Direktorat Jenderal Perlindungan Hutan dan Konservasi Alam (Dirjen PHKA) dari Kementerian Kehutanan, Sonny Partono, kembali menjelaskan dari hampir seribu hektar lahan di Sumsel yang terbakar, menghasilkan 1.791 titik panas, periode 1 Januari-18 September 2014. Titik panas ini tersebar dari Musi Banyuasin (Muba), Ogan Ilir (OI), dan Ogan Komering Ilir (OKI). Titik panas bukan hanya di areal hutan atau perkebunan milik perusahaan, juga di dalam kawasan milik masyarakat.
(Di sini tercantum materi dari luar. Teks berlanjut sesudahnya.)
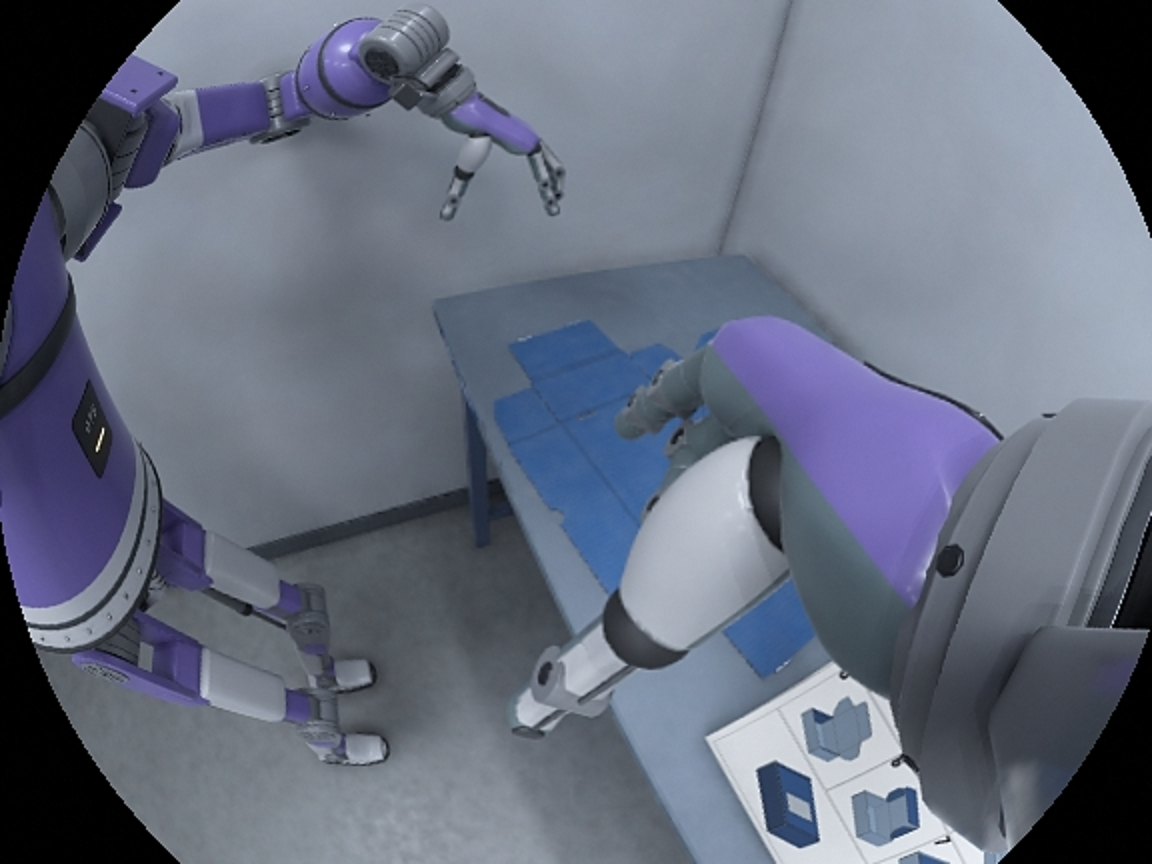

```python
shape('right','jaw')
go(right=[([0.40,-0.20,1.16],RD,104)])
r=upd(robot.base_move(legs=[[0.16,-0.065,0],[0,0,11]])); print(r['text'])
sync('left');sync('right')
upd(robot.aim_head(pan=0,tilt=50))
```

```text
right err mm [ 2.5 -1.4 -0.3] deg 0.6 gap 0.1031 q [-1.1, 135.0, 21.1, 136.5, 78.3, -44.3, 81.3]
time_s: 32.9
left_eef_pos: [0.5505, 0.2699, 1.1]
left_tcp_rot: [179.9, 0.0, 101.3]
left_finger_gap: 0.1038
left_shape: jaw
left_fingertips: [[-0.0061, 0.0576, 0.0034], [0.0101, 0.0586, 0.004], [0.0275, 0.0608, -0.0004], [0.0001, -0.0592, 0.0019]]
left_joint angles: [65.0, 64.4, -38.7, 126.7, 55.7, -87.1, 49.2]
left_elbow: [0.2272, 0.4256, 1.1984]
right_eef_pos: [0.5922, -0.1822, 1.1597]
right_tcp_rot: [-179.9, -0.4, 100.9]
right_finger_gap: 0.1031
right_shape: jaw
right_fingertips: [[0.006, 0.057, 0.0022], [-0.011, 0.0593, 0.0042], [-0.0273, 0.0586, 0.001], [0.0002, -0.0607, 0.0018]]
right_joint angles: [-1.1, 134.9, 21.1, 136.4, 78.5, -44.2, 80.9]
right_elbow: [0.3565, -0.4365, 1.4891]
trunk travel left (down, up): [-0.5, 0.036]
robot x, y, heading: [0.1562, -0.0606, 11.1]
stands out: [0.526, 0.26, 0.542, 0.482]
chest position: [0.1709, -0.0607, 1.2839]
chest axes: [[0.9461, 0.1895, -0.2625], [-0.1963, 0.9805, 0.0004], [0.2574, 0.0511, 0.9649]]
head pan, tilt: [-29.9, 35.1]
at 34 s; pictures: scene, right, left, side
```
BP REDD+ siap verifikasi titik panas

Upaya hukum terhadap sejumlah perusahaan di Sumatera Selatan yang diduga lahan konsensinya terbakar yang menyebabkan bencana asap, juga diinginkan BP REDD+. “Hanya terlebih dahulu kita harus melakukan verifikasi. Misalnya melakukan ground check. Ini dapat dilakukan bersama pihak terkait, termasuk dengan pers dan kawan-kawan NGO,” kata Agus P. Sari, Deputi Bidang Perencanaan dan Pendanaan BP REDD+ di Palembang.
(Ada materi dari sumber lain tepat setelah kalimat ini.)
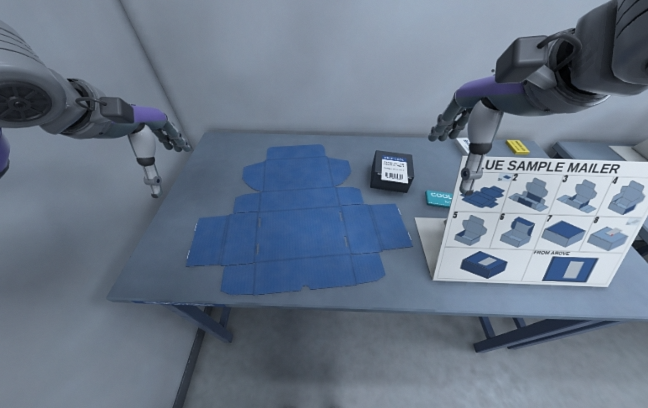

Dijelaskan Agus, mengenai data titik panas (hotspot) yang dimiliki BP REDD+ kebenarannya mencapai 90 persen. “Meskipun diakui tidak semua titik panas merupakan titik api. Tapi kemungkinan bukan titik api jumlahnya relatif kecil,” katanya. Jumlahnya berkisar 1.700-an.

“Data-data dari BP REDD+ ini yang akan diserahkan kepada para penegak hukum, termasuk KLH, sebab mereka yang dapat melakukan langkah hukum,” katanya.

Mengenai audit lingkungan terhadap perusahaan perkebunan dan pertambangan, kata Agus, itu juga harus dilakukan. Termasuk kesiapan mereka mencegah dan mengatasi kebakaran lahan dan hutan.